Ponsonby: Scotland faces a fresh doomsday scenario

The SNP's landslide in Scotland is psephologically more impressive than Boris Johnson's in the UK.

Politics: Prime Minister Boris Johnson and First Minister Nicola Sturgeon. Getty Images
Politics: Prime Minister Boris Johnson and First Minister Nicola Sturgeon.

The 1987 general election in Scotland thundered to a debate about an impending doomsday scenario.

That theoretical involved Scotland overwhelmingly voting Labour and ending up with a Conservative government virtue of votes south of the border.

In the end Scotland returned 50 Labour MPs out of 72 but they remained relatively impotent as Mrs Thatcher celebrated a third term.

Election 2019 in Scotland represents a sort of Doomsday Chapter 2. Scotland decisively votes for the SNP and yet only the Conservative UK mandate would appear to count for anything.
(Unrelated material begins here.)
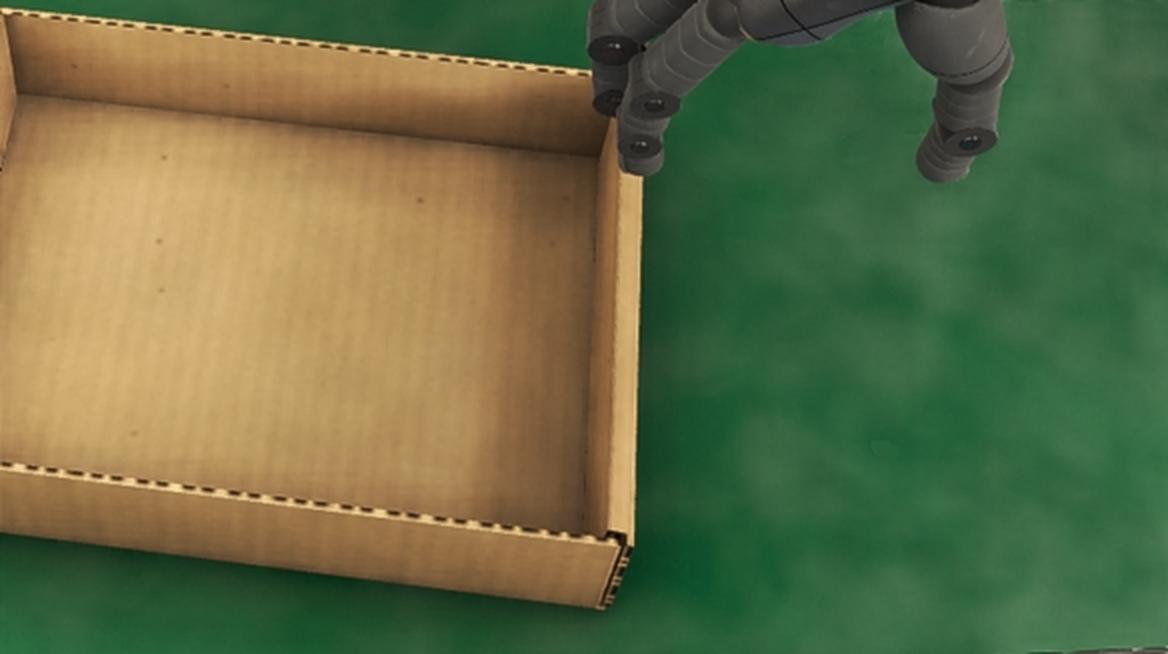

The SNP’s landslide in Scotland is psephologically more impressive than Boris Johnson’s in the UK. And yet in the impending clash of the mandates over the two great constitutional issues of our time, only one is likely to prevail.

Brexit will happen, that debate has now gone the way of the dodo. But it is a start of a continuing process rooted deep in the politics of constitutional uncertainty.

As Michel Barnier’s leaked comments this week imply, the Commons passing the withdrawal agreement is not an end but a beginning of a wider negotiation.

As Mr Johnson delivers what Nicola Sturgeon deplores she will demand the power to hold a new independence referendum next year.

The coming weeks will determine if the Prime Minister’s inflexible ‘no’ still stands or whether he seeks to shift ground. My bet is that he holds the line even in the face of Conservative losses north of the border.

Unless there is a strategy other than issuing demands to respect the election result in Scotland, I am not sure what the SNP leader can do to enforce indyref2. She may have to live creatively and dangerously on that front.

If Mr Johnson says ‘no’ he might actually widen and harden the base of electors who embrace independence helping to deliver the very outcome so abhorrent to unionists.

Make no mistake, today we are in the most acute political crisis of the devolved era and one where it is the Prime Minister who is playing the high wire act.

The historians will record that election 2019 was driven by two great constitutional questions and one in which the result partially answered one and refused to consider the other.

Over five years on from IndyRef1 and still the country is divided. It is a debate of no middle ground and of an uncertain end but it is one that is the stuff of a genuine constitutional crisis.